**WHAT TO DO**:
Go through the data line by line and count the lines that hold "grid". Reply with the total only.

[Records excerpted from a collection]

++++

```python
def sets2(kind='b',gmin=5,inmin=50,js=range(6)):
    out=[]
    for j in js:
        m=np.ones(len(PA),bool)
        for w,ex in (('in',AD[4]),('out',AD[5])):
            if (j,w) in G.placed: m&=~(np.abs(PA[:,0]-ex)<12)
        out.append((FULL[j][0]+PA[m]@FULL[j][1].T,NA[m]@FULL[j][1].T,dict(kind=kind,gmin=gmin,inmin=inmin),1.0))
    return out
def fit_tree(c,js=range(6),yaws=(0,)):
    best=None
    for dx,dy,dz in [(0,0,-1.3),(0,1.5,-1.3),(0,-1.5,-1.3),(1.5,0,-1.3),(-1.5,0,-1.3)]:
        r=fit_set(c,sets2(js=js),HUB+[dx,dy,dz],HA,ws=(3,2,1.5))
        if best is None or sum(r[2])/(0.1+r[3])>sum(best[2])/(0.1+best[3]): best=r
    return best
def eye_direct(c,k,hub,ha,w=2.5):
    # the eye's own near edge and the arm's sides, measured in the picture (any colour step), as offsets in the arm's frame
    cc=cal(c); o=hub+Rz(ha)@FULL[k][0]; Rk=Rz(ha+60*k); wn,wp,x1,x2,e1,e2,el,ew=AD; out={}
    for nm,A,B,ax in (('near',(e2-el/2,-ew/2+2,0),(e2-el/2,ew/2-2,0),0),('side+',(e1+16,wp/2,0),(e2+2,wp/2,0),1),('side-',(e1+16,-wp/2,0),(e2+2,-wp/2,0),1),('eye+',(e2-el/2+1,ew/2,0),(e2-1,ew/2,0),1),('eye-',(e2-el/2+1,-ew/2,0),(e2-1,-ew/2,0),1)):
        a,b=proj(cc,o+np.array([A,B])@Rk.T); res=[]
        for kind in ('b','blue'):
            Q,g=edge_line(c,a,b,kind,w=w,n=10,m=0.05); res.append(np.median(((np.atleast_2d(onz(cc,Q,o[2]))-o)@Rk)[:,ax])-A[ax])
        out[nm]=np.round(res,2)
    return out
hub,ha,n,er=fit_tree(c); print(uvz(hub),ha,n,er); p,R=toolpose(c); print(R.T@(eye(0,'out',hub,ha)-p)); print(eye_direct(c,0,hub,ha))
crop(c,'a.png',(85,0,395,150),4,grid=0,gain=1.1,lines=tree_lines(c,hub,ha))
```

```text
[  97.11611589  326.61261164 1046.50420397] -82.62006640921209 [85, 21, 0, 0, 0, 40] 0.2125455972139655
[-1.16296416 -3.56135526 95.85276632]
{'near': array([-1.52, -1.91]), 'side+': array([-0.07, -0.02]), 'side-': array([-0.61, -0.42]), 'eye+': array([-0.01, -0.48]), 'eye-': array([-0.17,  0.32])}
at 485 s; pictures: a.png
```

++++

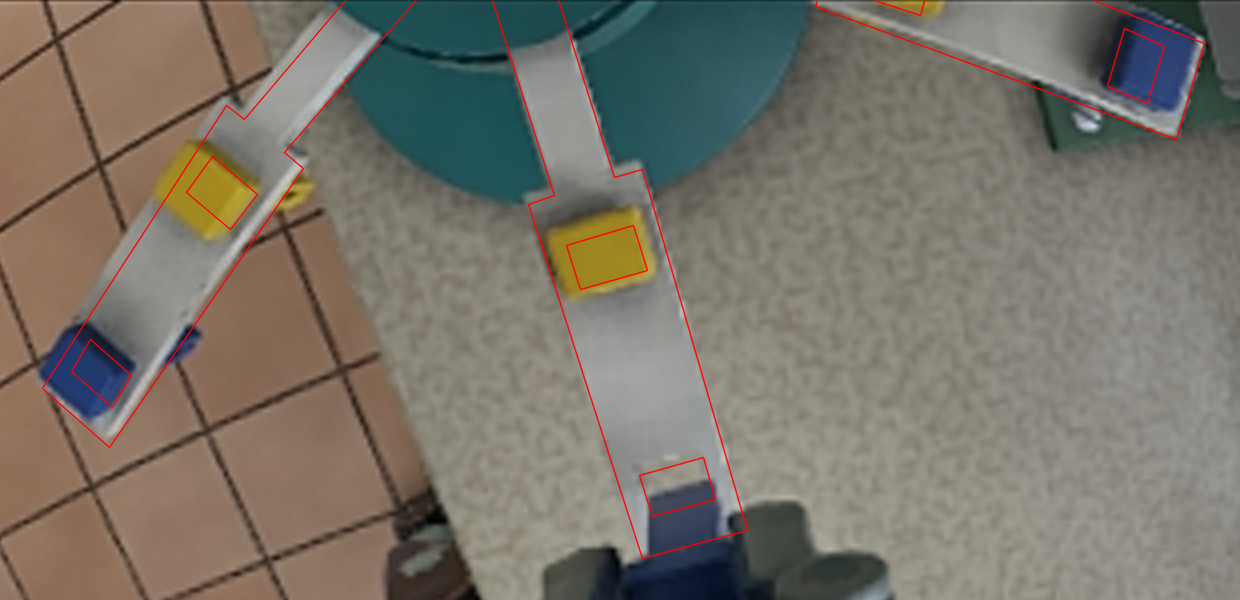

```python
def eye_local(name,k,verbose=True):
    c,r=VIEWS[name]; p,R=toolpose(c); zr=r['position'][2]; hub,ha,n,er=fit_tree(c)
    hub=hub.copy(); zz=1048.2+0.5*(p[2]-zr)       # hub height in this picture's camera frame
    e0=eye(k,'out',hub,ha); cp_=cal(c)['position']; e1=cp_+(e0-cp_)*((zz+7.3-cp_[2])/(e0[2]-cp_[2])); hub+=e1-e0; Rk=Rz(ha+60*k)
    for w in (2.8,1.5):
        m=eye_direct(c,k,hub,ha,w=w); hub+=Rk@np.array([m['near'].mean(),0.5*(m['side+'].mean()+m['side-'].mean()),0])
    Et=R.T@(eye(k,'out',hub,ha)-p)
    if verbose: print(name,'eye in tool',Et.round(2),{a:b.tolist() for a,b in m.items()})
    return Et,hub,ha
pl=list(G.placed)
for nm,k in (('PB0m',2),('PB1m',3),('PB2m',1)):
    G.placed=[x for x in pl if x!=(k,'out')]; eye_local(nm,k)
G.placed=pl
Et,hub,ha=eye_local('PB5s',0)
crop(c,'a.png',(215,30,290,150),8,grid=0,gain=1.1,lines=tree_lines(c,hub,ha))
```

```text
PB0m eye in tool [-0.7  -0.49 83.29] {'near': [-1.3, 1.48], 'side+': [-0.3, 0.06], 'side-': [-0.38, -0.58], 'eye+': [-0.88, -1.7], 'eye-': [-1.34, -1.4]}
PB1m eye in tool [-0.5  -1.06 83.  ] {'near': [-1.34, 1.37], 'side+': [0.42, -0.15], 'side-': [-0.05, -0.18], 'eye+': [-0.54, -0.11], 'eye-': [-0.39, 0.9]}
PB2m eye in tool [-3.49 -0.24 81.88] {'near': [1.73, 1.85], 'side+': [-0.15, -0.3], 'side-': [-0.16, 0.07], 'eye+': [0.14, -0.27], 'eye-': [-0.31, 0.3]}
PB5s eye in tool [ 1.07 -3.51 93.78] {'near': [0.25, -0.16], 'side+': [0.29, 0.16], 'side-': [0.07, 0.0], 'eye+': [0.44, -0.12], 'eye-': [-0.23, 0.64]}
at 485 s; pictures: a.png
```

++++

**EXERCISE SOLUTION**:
2